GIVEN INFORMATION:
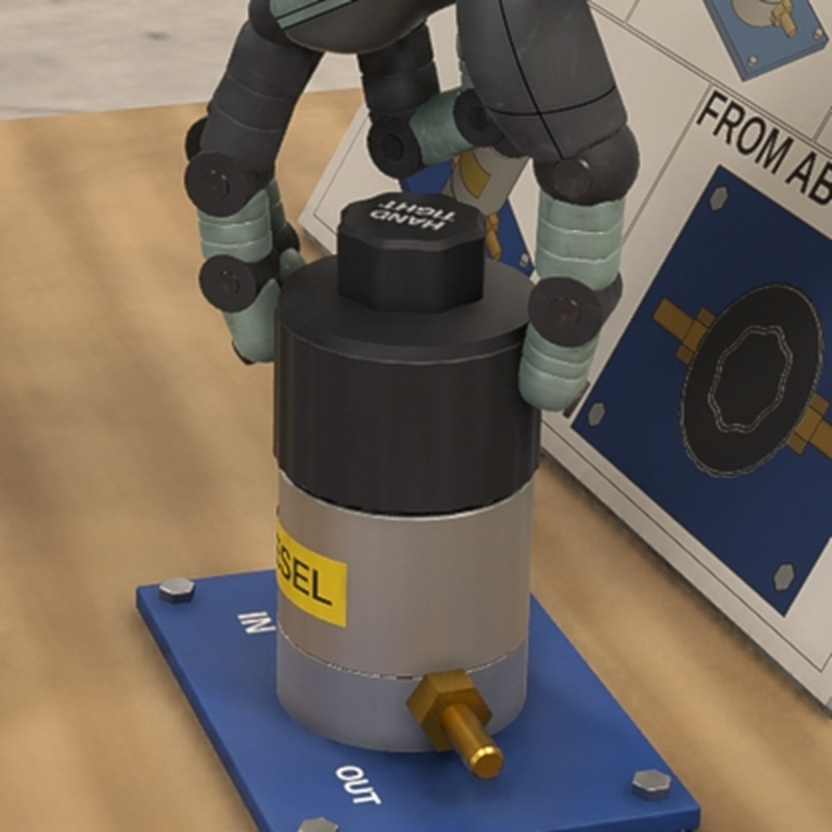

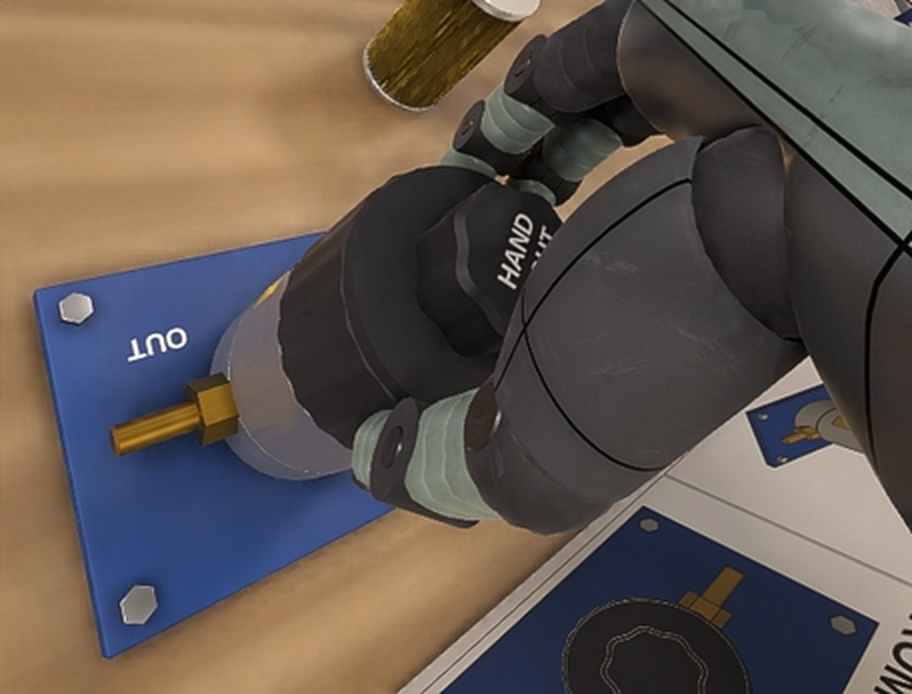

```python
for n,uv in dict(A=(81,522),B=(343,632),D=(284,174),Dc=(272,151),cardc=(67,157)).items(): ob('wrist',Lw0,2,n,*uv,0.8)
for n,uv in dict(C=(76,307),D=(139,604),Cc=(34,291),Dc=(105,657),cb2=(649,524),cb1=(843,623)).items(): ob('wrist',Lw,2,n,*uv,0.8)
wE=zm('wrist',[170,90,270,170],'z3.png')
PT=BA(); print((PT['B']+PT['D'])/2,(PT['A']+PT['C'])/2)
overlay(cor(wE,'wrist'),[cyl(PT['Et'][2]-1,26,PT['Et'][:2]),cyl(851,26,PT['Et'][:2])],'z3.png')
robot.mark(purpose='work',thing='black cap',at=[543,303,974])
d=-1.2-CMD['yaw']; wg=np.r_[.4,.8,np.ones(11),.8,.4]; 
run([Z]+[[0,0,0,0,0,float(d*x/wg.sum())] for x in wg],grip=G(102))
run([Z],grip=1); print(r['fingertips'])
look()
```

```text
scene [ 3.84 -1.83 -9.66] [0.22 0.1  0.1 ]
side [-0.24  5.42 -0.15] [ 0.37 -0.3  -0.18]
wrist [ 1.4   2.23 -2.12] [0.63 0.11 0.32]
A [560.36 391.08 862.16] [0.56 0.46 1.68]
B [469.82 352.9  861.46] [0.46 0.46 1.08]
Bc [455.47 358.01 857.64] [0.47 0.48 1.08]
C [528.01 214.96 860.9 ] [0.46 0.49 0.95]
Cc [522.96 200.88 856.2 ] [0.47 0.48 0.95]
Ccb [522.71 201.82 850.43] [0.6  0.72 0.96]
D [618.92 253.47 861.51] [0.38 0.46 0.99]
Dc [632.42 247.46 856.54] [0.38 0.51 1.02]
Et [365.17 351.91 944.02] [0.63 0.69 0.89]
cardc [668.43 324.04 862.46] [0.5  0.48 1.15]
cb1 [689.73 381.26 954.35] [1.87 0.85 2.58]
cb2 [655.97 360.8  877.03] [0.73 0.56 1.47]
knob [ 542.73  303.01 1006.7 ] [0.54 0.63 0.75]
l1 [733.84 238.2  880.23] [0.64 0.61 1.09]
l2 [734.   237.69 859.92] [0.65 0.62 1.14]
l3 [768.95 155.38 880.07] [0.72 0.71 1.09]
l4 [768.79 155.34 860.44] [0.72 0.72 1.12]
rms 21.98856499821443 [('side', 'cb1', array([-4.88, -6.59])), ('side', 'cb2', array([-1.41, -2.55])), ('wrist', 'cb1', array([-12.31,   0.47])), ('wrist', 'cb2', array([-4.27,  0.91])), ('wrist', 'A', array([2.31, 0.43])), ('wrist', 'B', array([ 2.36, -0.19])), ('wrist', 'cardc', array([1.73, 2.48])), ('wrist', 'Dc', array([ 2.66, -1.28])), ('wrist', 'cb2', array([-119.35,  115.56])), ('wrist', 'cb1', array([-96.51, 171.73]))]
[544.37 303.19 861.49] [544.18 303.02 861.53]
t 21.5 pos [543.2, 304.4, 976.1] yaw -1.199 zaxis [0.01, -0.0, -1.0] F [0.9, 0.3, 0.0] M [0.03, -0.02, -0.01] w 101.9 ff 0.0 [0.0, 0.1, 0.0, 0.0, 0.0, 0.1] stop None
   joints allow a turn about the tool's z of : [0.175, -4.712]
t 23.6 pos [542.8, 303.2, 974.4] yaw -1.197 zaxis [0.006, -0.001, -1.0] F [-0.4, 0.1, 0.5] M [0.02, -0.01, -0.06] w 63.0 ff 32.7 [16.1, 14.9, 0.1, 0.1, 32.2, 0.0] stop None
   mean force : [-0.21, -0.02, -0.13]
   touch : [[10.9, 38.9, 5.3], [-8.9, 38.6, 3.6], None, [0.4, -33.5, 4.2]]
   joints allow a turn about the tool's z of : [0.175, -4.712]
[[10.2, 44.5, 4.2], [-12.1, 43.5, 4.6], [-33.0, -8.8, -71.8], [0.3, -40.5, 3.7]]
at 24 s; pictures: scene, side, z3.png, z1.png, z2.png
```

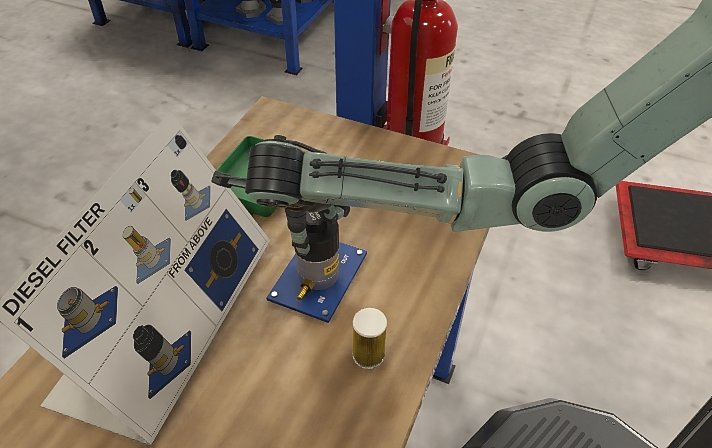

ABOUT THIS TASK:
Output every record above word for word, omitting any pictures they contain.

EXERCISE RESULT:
```python
for n,uv in dict(A=(81,522),B=(343,632),D=(284,174),Dc=(272,151),cardc=(67,157)).items(): ob('wrist',Lw0,2,n,*uv,0.8)
for n,uv in dict(C=(76,307),D=(139,604),Cc=(34,291),Dc=(105,657),cb2=(649,524),cb1=(843,623)).items(): ob('wrist',Lw,2,n,*uv,0.8)
wE=zm('wrist',[170,90,270,170],'z3.png')
PT=BA(); print((PT['B']+PT['D'])/2,(PT['A']+PT['C'])/2)
overlay(cor(wE,'wrist'),[cyl(PT['Et'][2]-1,26,PT['Et'][:2]),cyl(851,26,PT['Et'][:2])],'z3.png')
robot.mark(purpose='work',thing='black cap',at=[543,303,974])
d=-1.2-CMD['yaw']; wg=np.r_[.4,.8,np.ones(11),.8,.4]; 
run([Z]+[[0,0,0,0,0,float(d*x/wg.sum())] for x in wg],grip=G(102))
run([Z],grip=1); print(r['fingertips'])
look()
```

```text
scene [ 3.84 -1.83 -9.66] [0.22 0.1  0.1 ]
side [-0.24  5.42 -0.15] [ 0.37 -0.3  -0.18]
wrist [ 1.4   2.23 -2.12] [0.63 0.11 0.32]
A [560.36 391.08 862.16] [0.56 0.46 1.68]
B [469.82 352.9  861.46] [0.46 0.46 1.08]
Bc [455.47 358.01 857.64] [0.47 0.48 1.08]
C [528.01 214.96 860.9 ] [0.46 0.49 0.95]
Cc [522.96 200.88 856.2 ] [0.47 0.48 0.95]
Ccb [522.71 201.82 850.43] [0.6  0.72 0.96]
D [618.92 253.47 861.51] [0.38 0.46 0.99]
Dc [632.42 247.46 856.54] [0.38 0.51 1.02]
Et [365.17 351.91 944.02] [0.63 0.69 0.89]
cardc [668.43 324.04 862.46] [0.5  0.48 1.15]
cb1 [689.73 381.26 954.35] [1.87 0.85 2.58]
cb2 [655.97 360.8  877.03] [0.73 0.56 1.47]
knob [ 542.73  303.01 1006.7 ] [0.54 0.63 0.75]
l1 [733.84 238.2  880.23] [0.64 0.61 1.09]
l2 [734.   237.69 859.92] [0.65 0.62 1.14]
l3 [768.95 155.38 880.07] [0.72 0.71 1.09]
l4 [768.79 155.34 860.44] [0.72 0.72 1.12]
rms 21.98856499821443 [('side', 'cb1', array([-4.88, -6.59])), ('side', 'cb2', array([-1.41, -2.55])), ('wrist', 'cb1', array([-12.31,   0.47])), ('wrist', 'cb2', array([-4.27,  0.91])), ('wrist', 'A', array([2.31, 0.43])), ('wrist', 'B', array([ 2.36, -0.19])), ('wrist', 'cardc', array([1.73, 2.48])), ('wrist', 'Dc', array([ 2.66, -1.28])), ('wrist', 'cb2', array([-119.35,  115.56])), ('wrist', 'cb1', array([-96.51, 171.73]))]
[544.37 303.19 861.49] [544.18 303.02 861.53]
t 21.5 pos [543.2, 304.4, 976.1] yaw -1.199 zaxis [0.01, -0.0, -1.0] F [0.9, 0.3, 0.0] M [0.03, -0.02, -0.01] w 101.9 ff 0.0 [0.0, 0.1, 0.0, 0.0, 0.0, 0.1] stop None
   joints allow a turn about the tool's z of : [0.175, -4.712]
t 23.6 pos [542.8, 303.2, 974.4] yaw -1.197 zaxis [0.006, -0.001, -1.0] F [-0.4, 0.1, 0.5] M [0.02, -0.01, -0.06] w 63.0 ff 32.7 [16.1, 14.9, 0.1, 0.1, 32.2, 0.0] stop None
   mean force : [-0.21, -0.02, -0.13]
   touch : [[10.9, 38.9, 5.3], [-8.9, 38.6, 3.6], None, [0.4, -33.5, 4.2]]
   joints allow a turn about the tool's z of : [0.175, -4.712]
[[10.2, 44.5, 4.2], [-12.1, 43.5, 4.6], [-33.0, -8.8, -71.8], [0.3, -40.5, 3.7]]
at 24 s; pictures: scene, side, z3.png, z1.png, z2.png
```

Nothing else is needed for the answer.